Kim, Rep. Elissa Slotkin (D-Mich.), and other lawmakers who support making lifesaving drugs more affordable were targets of Big Pharma's offensive, the newspaper explained, as their districts were flooded with misleading mailers, digital ads, and text messages accusing them of pushing a "socialist healthcare plan to control what medicines you can get."

According to the newspaper:

Research by Patients for Affordable Drugs Now, which advocates for lower prices, found that PhRMA and its allies spent at least $26.5 million on television and digital ads attacking proposals on price negotiations between July and early November. That included $2.7 million spent by PhRMA, but also $4.5 million in ads by the 60 Plus Association, which bills itself as a conservative version of AARP and did not respond to a request for comment.

Also lining up behind the effort was the American Action Network, a major conservative nonprofit advocacy group, with $7.9 million in ads.

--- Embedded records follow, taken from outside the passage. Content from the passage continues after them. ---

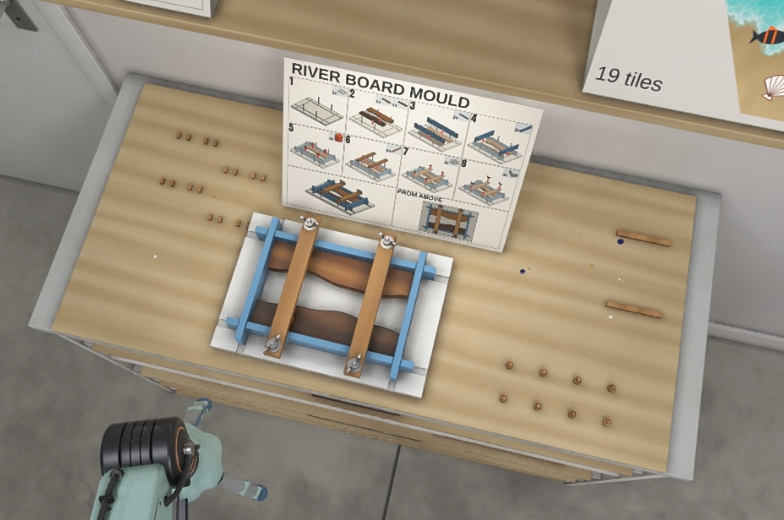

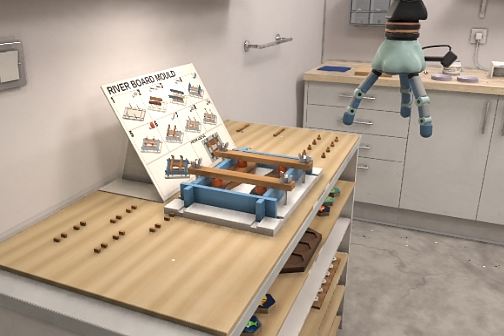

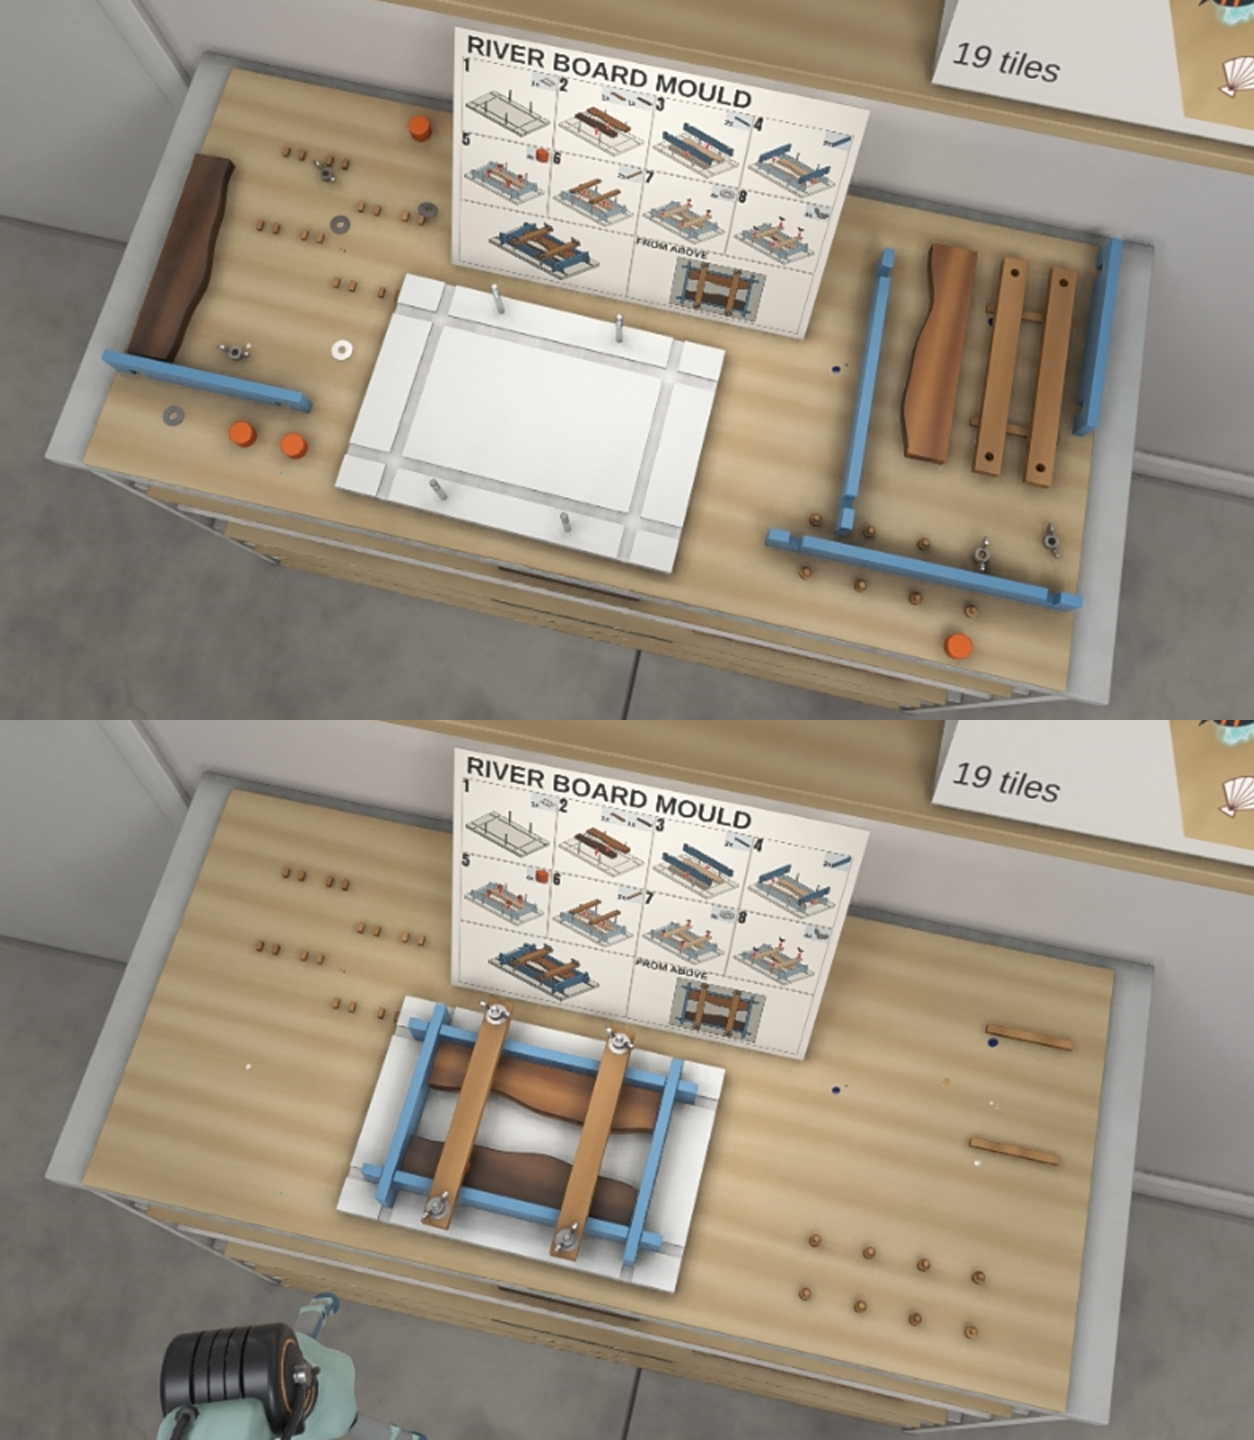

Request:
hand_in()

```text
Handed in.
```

PhRMA gave the American Action Network $4.5 million in 2019, along with $75,000 to the 60 Plus Association, according to tax filings.

"The intensity right now of K Street and the deployment of lobbying and dark money is extraordinary," Nick Penniman, chief executive of Issue One, which advocates for transparency in Washington, told the Post. "It is a frenzied state right now."

"The intensity right now of K Street and the deployment of lobbying and dark money is extraordinary."

Brian Newell, a spokesperson for PhRMA, the pharmaceutical industry's chief lobbying arm, said in a statement that "our advocacy has focused on delivering solutions that will lower what patients pay out of pocket for prescription medicines, while opposing reforms that would ultimately... restrict access to lifesaving medicines."

Recent research, however, shows that prescription drug costs have been soaring, with list prices increasing by 159% from 2007 to 2018. Last year, West Health Policy Center warned that if these trends continue, cost-related nonadherence to drug therapy—skipping doses to save money—will be "a leading cause of death in the U.S., ahead of diabetes, influenza, pneumonia, and kidney disease."

According to the Council for Informed Drug Spending Analysis (CIDSA), allowing Medicare to directly negotiate drug prices with pharmaceutical corporations could prevent nearly 94,000 deaths per year while also reducing Medicare spending by almost $476 billion by 2030.

Gilbert, for her part, called on congressional Democrats to pass the Freedom to Vote Act, which includes reforms to limit the power of money in politics.

Last month, Senate Republicans deployed the 60-vote filibuster rule to block debate on the legislation, which is a compromise bill crafted after the GOP filibustered the more far-reaching For the People Act twice.

While there is a consensus among progressives that U.S. democracy is in grave danger, available legislative remedies cannot pass until Senate Democrats repeal the filibuster.